著者: Wenyu Huang, Mark E Molitch
雑誌名: Am Fam Physician. 2012 Jun 1;85(11):1073-80.
Abstract/Text: Galactorrhea is commonly caused by hyperprolactinemia, especially when it is associated with amenorrhea. Hyperprolactinemia is most often induced by medication or associated with pituitary adenomas or other sellar or suprasellar lesions. Less common causes of galactorrhea include hypothyroidism, renal insufficiency, pregnancy, and nipple stimulation. After pathologic nipple discharge is ruled out, patients with galactorrhea should be evaluated by measurement of their prolactin level. Those with hyperprolactinemia should have pregnancy ruled out, and thyroid and renal function assessed. Brain magnetic resonance imaging should be performed if no other cause of hyperprolactinemia is found. Patients with prolactinomas are usually treated with dopamine agonists (bromocriptine or cabergoline); surgery or radiation therapy is rarely required.

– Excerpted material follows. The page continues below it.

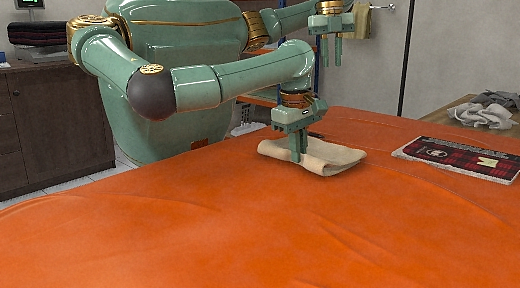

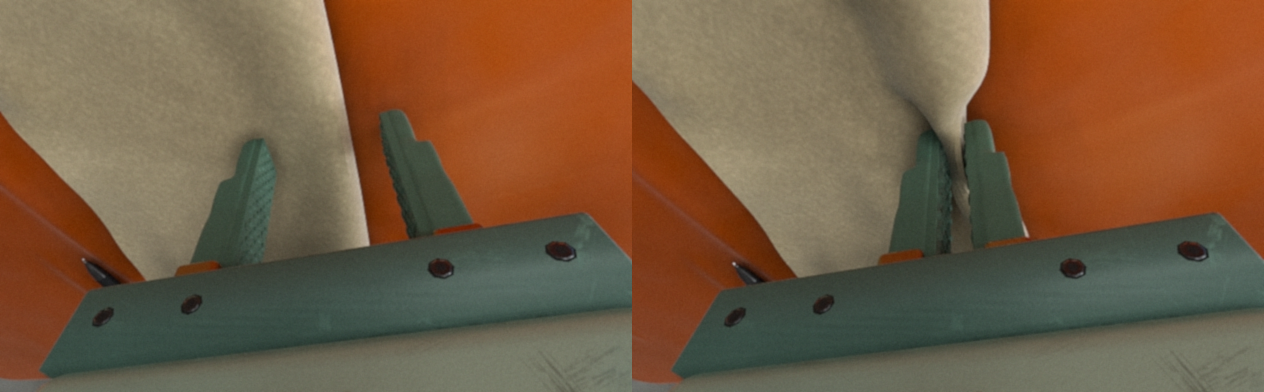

Medications causing hyperprolactinemia should be discontinued or replaced with a medication from a similar class with lower potential for causing hyperprolactinemia. Normoprolactinemic patients with idiopathic, nonbothersome galactorrhea can be reassured and do not need treatment; however, those with bothersome galactorrhea usually respond to a short course of a low-dose dopamine agonist.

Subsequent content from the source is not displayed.